Com o olhar fixo à frente, ele então se lembra do dia em que pediu para Deus (às vezes no palco, sempre na plateia) levar a ele e não à mãe, quando esta foi trancada no quarto pelo marido, ela gritando por ajuda e o outro a estapeando. Ele não teve coragem de arrombar a porta (e já contava então com seus dezessete anos), preferiu chorar em sua cama, no piso de baixo, sob a discussão, e rezar, e rezar, e pedir que o que tivesse de acontecer acontecesse com ele não com ela, por favor. Sua mãe o culparia, algumas vezes, de não ter feito nada. Ele, inconscientemente, passaria a se culpar durante muito tempo, afinal era a viga de toda construção, por que não lançar esta viga à porta, arrombá-la e salvar a vítima das mãos do algoz? Sim, o arco-íris começa a aparecer agora, mas te aquieta um pouco e presta atenção: decidiste por isso. E não eras o único, nem no palco nem na plateia. A mulher, mais forte que o marido, poderia ter se rebelado, o empurrado, conquistado sua própria liberdade. O homem poderia ter sido mais homem e menos vilão. O vizinho poderia ter vindo ajudar. Deus poderia ter aparecido e mandado os dois calarem a boca. Mas foi assim: tomaste tua decisão, e a peça seguiu seu rumo.

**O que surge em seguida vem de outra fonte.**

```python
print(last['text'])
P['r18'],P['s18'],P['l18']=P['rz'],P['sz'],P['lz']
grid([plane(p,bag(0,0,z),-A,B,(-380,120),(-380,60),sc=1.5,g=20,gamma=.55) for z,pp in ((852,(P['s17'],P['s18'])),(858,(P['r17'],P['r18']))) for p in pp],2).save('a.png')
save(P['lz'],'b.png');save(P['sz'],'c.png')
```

Enquanto mira o arco-íris, vai se dando conta do próprio erro, da própria falta: falta-lhe aceitar que há um limite, independente se o aceita ou não. Alguém de confiança, há algum tempo, disse-lhe de perto que “há algo em nós que clama para ser ouvido e que, mesmo que insistamos em não ouvi-lo, acaba sempre aparecendo, muitas vezes distorcido, mas aparece”. Foi como vim parar aqui: fugindo de meu chamamento interior, que me lembrava, a cada passo na montanha, que ele sou eu. Pois então acordes e decida: foste ele, ele não é você. Mantém-no em terceira pessoa, rapaz, já tens idade de sobra para conjugar melhor o que aprendeste nas aulas de português.